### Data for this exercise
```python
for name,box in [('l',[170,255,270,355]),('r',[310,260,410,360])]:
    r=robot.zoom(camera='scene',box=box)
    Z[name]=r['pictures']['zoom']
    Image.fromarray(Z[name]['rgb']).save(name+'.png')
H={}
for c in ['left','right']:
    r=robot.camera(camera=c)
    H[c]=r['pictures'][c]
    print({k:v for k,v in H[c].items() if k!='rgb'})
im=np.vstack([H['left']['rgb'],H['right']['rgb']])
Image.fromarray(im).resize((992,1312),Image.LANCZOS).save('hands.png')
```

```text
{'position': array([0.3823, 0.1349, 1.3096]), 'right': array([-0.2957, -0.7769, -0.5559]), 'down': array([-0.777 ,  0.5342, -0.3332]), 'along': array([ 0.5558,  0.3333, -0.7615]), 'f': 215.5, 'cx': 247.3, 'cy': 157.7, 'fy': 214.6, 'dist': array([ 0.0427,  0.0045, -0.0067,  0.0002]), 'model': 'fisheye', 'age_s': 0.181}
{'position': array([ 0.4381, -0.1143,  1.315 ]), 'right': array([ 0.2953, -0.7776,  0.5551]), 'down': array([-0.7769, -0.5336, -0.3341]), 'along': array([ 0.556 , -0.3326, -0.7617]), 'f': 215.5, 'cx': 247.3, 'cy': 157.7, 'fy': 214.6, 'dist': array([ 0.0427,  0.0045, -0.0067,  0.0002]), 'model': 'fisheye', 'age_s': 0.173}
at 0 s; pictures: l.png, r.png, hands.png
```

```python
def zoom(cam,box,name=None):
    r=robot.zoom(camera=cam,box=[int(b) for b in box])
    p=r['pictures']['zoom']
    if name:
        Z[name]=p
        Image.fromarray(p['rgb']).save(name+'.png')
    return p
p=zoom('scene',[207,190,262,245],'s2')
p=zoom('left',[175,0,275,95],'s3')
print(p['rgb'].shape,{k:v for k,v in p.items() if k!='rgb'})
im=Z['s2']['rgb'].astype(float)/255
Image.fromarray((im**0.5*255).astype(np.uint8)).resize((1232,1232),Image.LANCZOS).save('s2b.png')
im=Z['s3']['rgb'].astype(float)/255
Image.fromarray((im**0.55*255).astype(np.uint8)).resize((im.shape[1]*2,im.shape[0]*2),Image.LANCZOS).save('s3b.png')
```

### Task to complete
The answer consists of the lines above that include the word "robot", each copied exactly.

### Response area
    r=robot.zoom(camera='scene',box=box)
    r=robot.camera(camera=c)
    r=robot.zoom(camera=cam,box=[int(b) for b in box])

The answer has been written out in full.